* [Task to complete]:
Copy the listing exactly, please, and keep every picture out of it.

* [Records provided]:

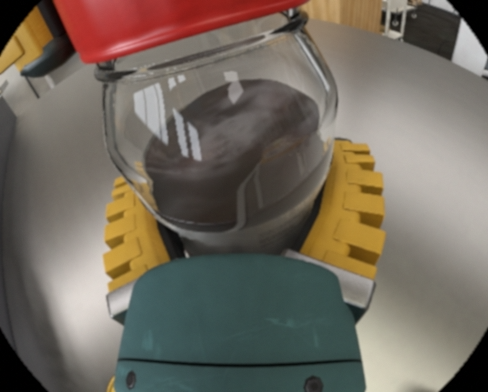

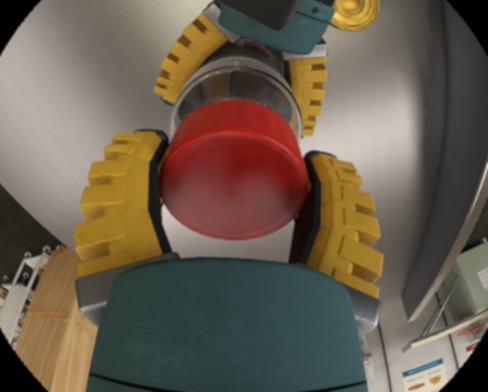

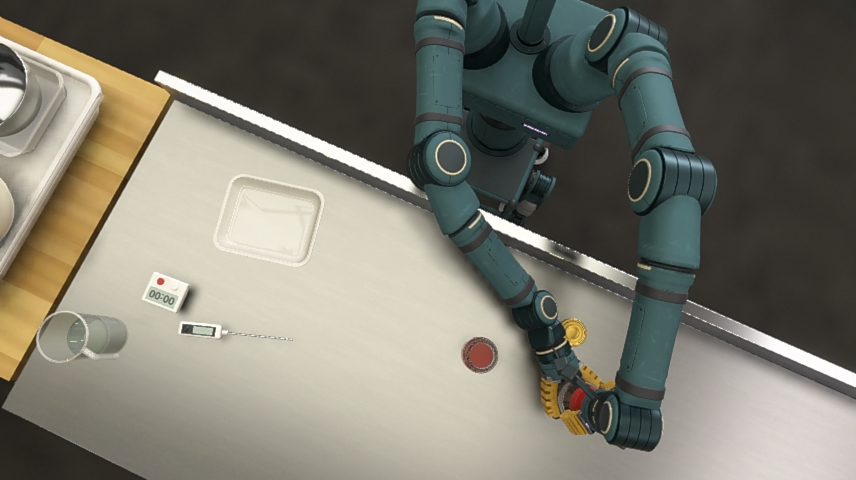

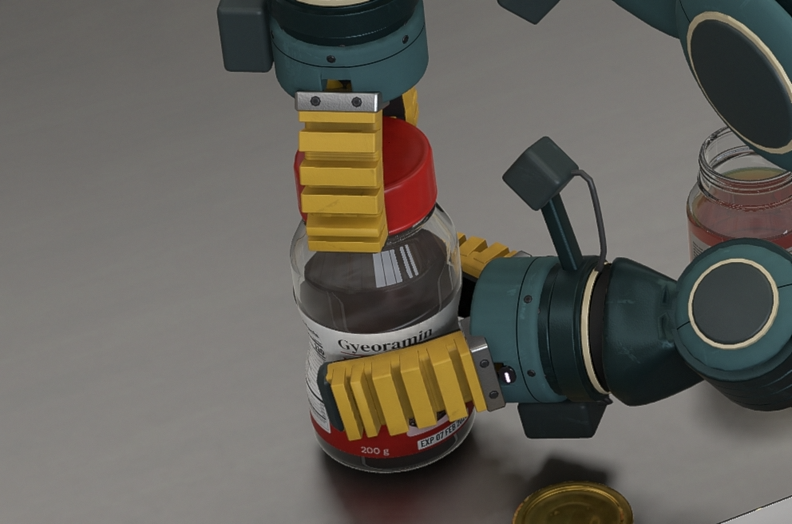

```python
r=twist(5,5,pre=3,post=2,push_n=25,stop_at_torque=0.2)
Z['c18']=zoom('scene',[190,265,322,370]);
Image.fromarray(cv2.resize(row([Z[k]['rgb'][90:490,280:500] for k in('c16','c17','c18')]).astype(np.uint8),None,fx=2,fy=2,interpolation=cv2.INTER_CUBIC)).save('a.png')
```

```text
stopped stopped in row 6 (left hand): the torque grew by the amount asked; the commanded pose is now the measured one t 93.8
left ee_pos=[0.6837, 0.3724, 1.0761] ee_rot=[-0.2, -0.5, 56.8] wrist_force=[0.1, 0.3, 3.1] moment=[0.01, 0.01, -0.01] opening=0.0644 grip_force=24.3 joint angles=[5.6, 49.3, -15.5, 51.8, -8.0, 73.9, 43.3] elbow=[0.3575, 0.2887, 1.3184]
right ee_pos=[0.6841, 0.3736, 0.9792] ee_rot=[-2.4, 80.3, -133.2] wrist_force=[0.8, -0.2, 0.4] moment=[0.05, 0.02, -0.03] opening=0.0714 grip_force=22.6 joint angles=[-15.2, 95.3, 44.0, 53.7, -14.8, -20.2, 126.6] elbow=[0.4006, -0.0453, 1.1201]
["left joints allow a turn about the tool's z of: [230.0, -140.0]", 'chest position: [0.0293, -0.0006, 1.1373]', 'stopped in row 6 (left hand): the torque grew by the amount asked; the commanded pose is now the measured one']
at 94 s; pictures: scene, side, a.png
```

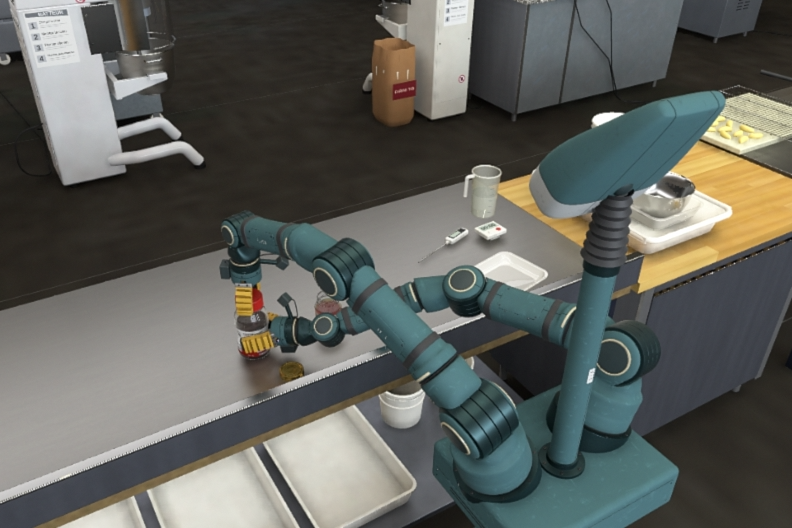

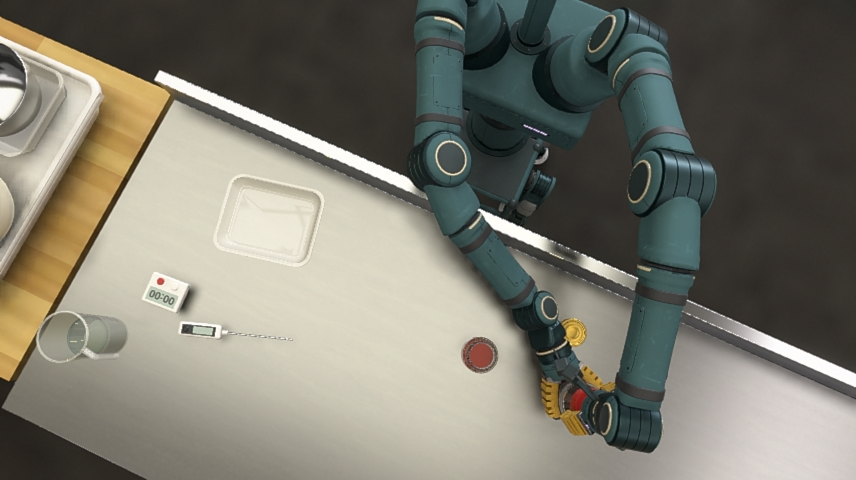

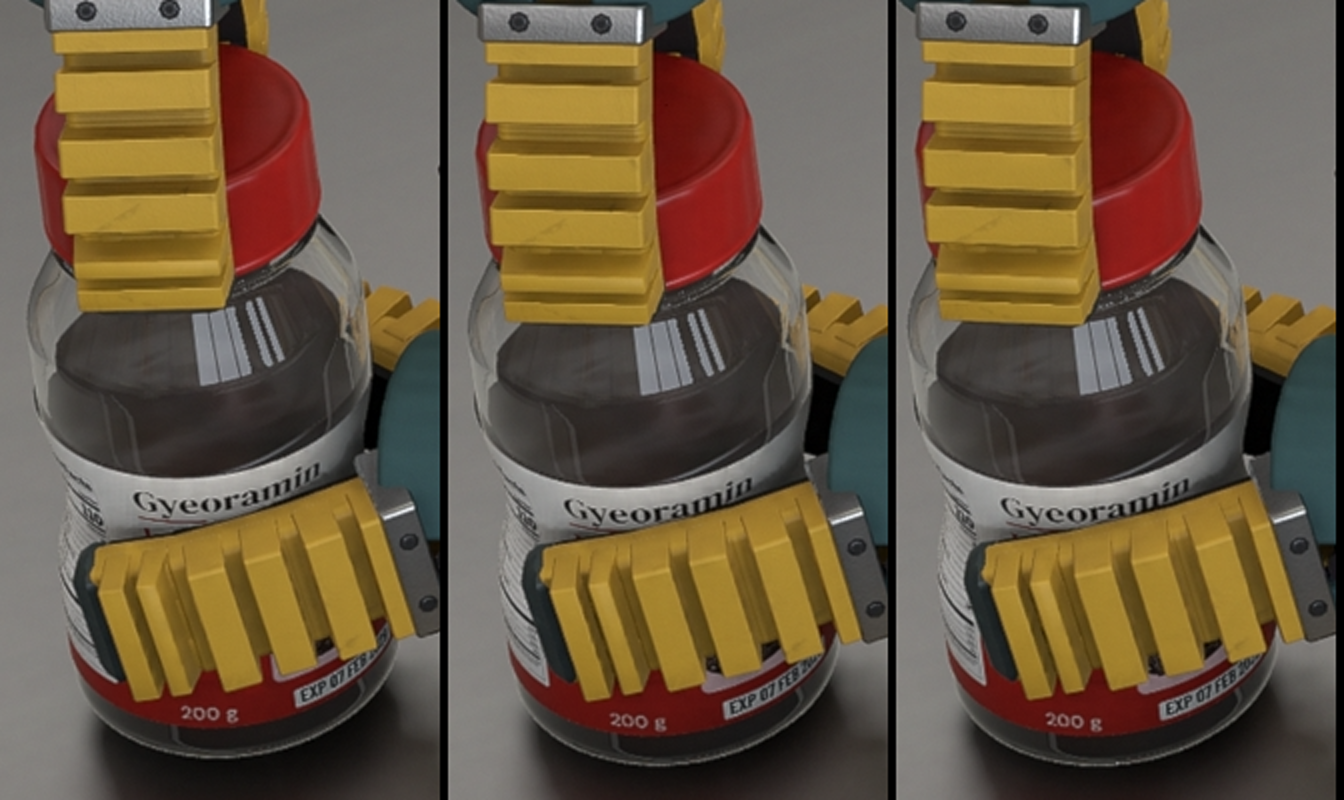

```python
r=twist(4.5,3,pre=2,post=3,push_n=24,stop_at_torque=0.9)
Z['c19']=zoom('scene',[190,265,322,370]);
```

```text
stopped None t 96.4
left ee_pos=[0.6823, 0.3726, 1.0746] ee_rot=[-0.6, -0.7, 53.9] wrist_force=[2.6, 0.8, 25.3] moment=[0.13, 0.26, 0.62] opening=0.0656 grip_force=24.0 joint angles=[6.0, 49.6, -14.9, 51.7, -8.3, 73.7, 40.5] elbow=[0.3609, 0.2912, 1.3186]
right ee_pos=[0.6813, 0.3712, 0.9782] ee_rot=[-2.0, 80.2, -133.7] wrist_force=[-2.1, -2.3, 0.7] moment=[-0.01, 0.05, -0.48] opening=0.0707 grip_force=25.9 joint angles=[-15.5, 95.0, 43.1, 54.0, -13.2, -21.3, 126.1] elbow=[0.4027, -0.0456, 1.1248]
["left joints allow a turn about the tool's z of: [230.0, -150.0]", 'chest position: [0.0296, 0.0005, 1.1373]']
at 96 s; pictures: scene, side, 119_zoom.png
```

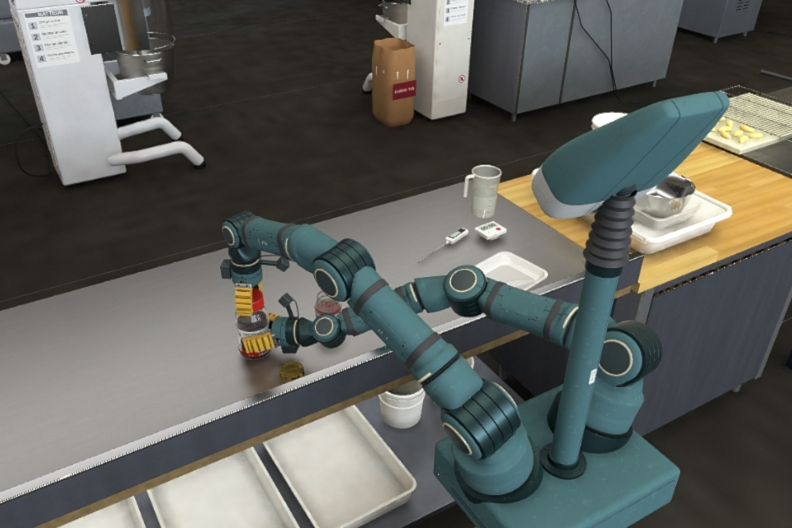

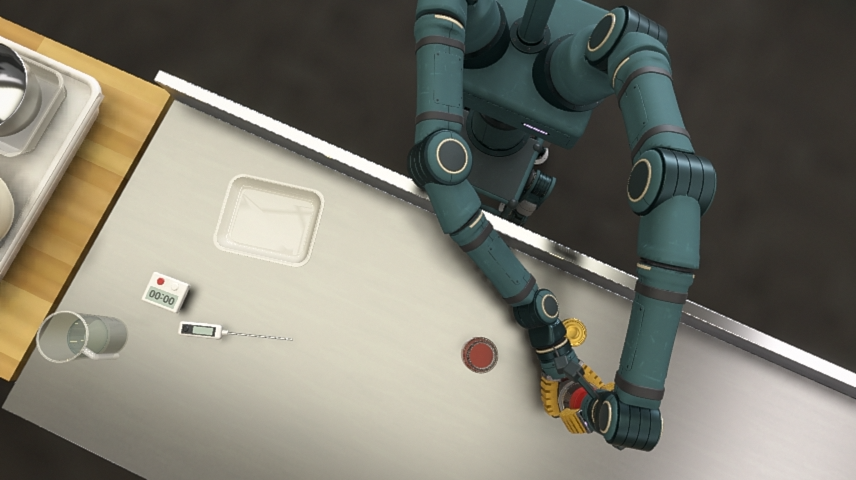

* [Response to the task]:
```python
r=twist(5,5,pre=3,post=2,push_n=25,stop_at_torque=0.2)
Z['c18']=zoom('scene',[190,265,322,370]);
Image.fromarray(cv2.resize(row([Z[k]['rgb'][90:490,280:500] for k in('c16','c17','c18')]).astype(np.uint8),None,fx=2,fy=2,interpolation=cv2.INTER_CUBIC)).save('a.png')
```

```text
stopped stopped in row 6 (left hand): the torque grew by the amount asked; the commanded pose is now the measured one t 93.8
left ee_pos=[0.6837, 0.3724, 1.0761] ee_rot=[-0.2, -0.5, 56.8] wrist_force=[0.1, 0.3, 3.1] moment=[0.01, 0.01, -0.01] opening=0.0644 grip_force=24.3 joint angles=[5.6, 49.3, -15.5, 51.8, -8.0, 73.9, 43.3] elbow=[0.3575, 0.2887, 1.3184]
right ee_pos=[0.6841, 0.3736, 0.9792] ee_rot=[-2.4, 80.3, -133.2] wrist_force=[0.8, -0.2, 0.4] moment=[0.05, 0.02, -0.03] opening=0.0714 grip_force=22.6 joint angles=[-15.2, 95.3, 44.0, 53.7, -14.8, -20.2, 126.6] elbow=[0.4006, -0.0453, 1.1201]
["left joints allow a turn about the tool's z of: [230.0, -140.0]", 'chest position: [0.0293, -0.0006, 1.1373]', 'stopped in row 6 (left hand): the torque grew by the amount asked; the commanded pose is now the measured one']
at 94 s; pictures: scene, side, a.png
```




```python
r=twist(4.5,3,pre=2,post=3,push_n=24,stop_at_torque=0.9)
Z['c19']=zoom('scene',[190,265,322,370]);
```

```text
stopped None t 96.4
left ee_pos=[0.6823, 0.3726, 1.0746] ee_rot=[-0.6, -0.7, 53.9] wrist_force=[2.6, 0.8, 25.3] moment=[0.13, 0.26, 0.62] opening=0.0656 grip_force=24.0 joint angles=[6.0, 49.6, -14.9, 51.7, -8.3, 73.7, 40.5] elbow=[0.3609, 0.2912, 1.3186]
right ee_pos=[0.6813, 0.3712, 0.9782] ee_rot=[-2.0, 80.2, -133.7] wrist_force=[-2.1, -2.3, 0.7] moment=[-0.01, 0.05, -0.48] opening=0.0707 grip_force=25.9 joint angles=[-15.5, 95.0, 43.1, 54.0, -13.2, -21.3, 126.1] elbow=[0.4027, -0.0456, 1.1248]
["left joints allow a turn about the tool's z of: [230.0, -150.0]", 'chest position: [0.0296, 0.0005, 1.1373]']
at 96 s; pictures: scene, side, 119_zoom.png
```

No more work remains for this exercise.